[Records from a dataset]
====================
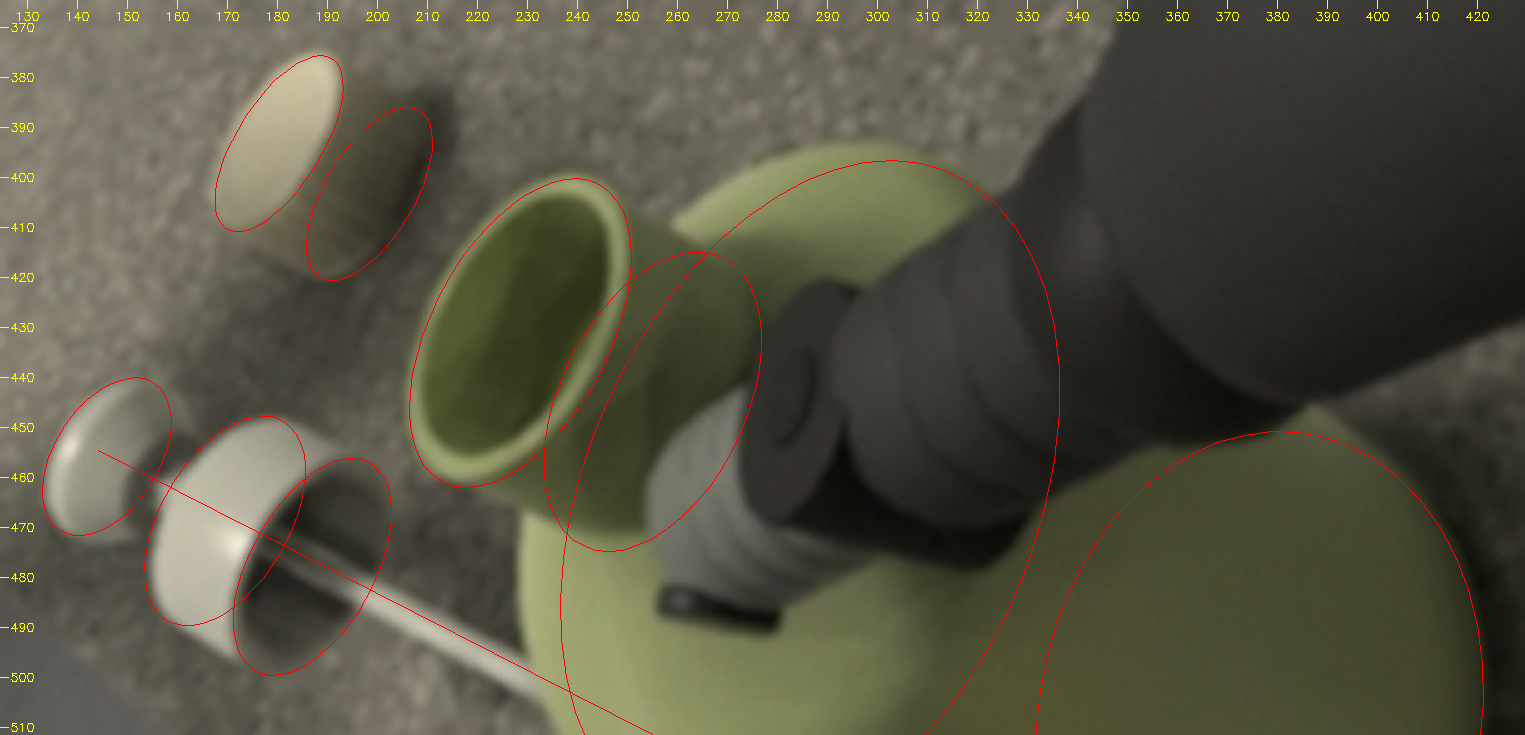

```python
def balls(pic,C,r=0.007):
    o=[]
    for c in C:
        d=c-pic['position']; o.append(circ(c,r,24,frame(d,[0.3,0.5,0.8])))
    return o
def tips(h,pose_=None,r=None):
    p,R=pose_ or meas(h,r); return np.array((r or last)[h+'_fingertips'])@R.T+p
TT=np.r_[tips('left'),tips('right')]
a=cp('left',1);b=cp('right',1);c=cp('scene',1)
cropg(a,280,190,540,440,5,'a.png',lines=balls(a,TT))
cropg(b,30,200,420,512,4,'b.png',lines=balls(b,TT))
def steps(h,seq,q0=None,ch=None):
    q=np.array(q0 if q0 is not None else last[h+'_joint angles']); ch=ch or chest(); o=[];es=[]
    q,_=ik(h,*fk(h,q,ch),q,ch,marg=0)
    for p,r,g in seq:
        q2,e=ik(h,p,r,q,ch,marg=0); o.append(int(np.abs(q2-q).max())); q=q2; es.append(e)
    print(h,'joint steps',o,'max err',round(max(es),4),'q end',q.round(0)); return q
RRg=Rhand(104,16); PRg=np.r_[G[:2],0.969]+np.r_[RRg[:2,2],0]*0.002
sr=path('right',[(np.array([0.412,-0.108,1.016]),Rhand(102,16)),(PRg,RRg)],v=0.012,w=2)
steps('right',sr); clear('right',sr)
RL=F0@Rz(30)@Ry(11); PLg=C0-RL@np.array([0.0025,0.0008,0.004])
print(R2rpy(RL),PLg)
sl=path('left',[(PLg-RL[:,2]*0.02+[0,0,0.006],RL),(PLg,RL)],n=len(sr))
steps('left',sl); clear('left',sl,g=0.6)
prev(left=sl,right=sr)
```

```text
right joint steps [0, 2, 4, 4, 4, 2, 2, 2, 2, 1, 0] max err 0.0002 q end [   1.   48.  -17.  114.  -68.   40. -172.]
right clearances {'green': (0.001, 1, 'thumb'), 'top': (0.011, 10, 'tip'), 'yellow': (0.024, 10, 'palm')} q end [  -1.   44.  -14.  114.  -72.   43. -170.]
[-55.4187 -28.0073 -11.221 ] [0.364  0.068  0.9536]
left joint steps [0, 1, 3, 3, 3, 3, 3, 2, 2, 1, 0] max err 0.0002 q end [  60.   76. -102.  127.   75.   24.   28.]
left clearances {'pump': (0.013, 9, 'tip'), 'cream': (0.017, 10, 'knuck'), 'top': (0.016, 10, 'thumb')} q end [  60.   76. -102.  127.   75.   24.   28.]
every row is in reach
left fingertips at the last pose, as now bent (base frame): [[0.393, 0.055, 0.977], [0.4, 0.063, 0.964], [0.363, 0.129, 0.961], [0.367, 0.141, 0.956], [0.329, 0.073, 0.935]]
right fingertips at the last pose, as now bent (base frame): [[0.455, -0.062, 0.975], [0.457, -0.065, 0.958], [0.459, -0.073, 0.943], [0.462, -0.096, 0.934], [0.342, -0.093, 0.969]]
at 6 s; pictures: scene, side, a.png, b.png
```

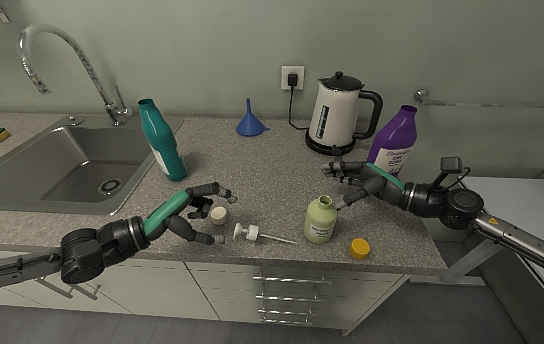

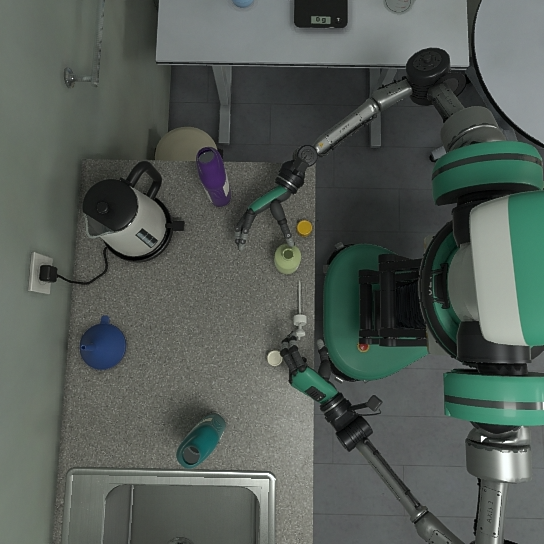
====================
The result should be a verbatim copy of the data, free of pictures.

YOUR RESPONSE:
```python
def balls(pic,C,r=0.007):
    o=[]
    for c in C:
        d=c-pic['position']; o.append(circ(c,r,24,frame(d,[0.3,0.5,0.8])))
    return o
def tips(h,pose_=None,r=None):
    p,R=pose_ or meas(h,r); return np.array((r or last)[h+'_fingertips'])@R.T+p
TT=np.r_[tips('left'),tips('right')]
a=cp('left',1);b=cp('right',1);c=cp('scene',1)
cropg(a,280,190,540,440,5,'a.png',lines=balls(a,TT))
cropg(b,30,200,420,512,4,'b.png',lines=balls(b,TT))
def steps(h,seq,q0=None,ch=None):
    q=np.array(q0 if q0 is not None else last[h+'_joint angles']); ch=ch or chest(); o=[];es=[]
    q,_=ik(h,*fk(h,q,ch),q,ch,marg=0)
    for p,r,g in seq:
        q2,e=ik(h,p,r,q,ch,marg=0); o.append(int(np.abs(q2-q).max())); q=q2; es.append(e)
    print(h,'joint steps',o,'max err',round(max(es),4),'q end',q.round(0)); return q
RRg=Rhand(104,16); PRg=np.r_[G[:2],0.969]+np.r_[RRg[:2,2],0]*0.002
sr=path('right',[(np.array([0.412,-0.108,1.016]),Rhand(102,16)),(PRg,RRg)],v=0.012,w=2)
steps('right',sr); clear('right',sr)
RL=F0@Rz(30)@Ry(11); PLg=C0-RL@np.array([0.0025,0.0008,0.004])
print(R2rpy(RL),PLg)
sl=path('left',[(PLg-RL[:,2]*0.02+[0,0,0.006],RL),(PLg,RL)],n=len(sr))
steps('left',sl); clear('left',sl,g=0.6)
prev(left=sl,right=sr)
```

```text
right joint steps [0, 2, 4, 4, 4, 2, 2, 2, 2, 1, 0] max err 0.0002 q end [   1.   48.  -17.  114.  -68.   40. -172.]
right clearances {'green': (0.001, 1, 'thumb'), 'top': (0.011, 10, 'tip'), 'yellow': (0.024, 10, 'palm')} q end [  -1.   44.  -14.  114.  -72.   43. -170.]
[-55.4187 -28.0073 -11.221 ] [0.364  0.068  0.9536]
left joint steps [0, 1, 3, 3, 3, 3, 3, 2, 2, 1, 0] max err 0.0002 q end [  60.   76. -102.  127.   75.   24.   28.]
left clearances {'pump': (0.013, 9, 'tip'), 'cream': (0.017, 10, 'knuck'), 'top': (0.016, 10, 'thumb')} q end [  60.   76. -102.  127.   75.   24.   28.]
every row is in reach
left fingertips at the last pose, as now bent (base frame): [[0.393, 0.055, 0.977], [0.4, 0.063, 0.964], [0.363, 0.129, 0.961], [0.367, 0.141, 0.956], [0.329, 0.073, 0.935]]
right fingertips at the last pose, as now bent (base frame): [[0.455, -0.062, 0.975], [0.457, -0.065, 0.958], [0.459, -0.073, 0.943], [0.462, -0.096, 0.934], [0.342, -0.093, 0.969]]
at 6 s; pictures: scene, side, a.png, b.png
```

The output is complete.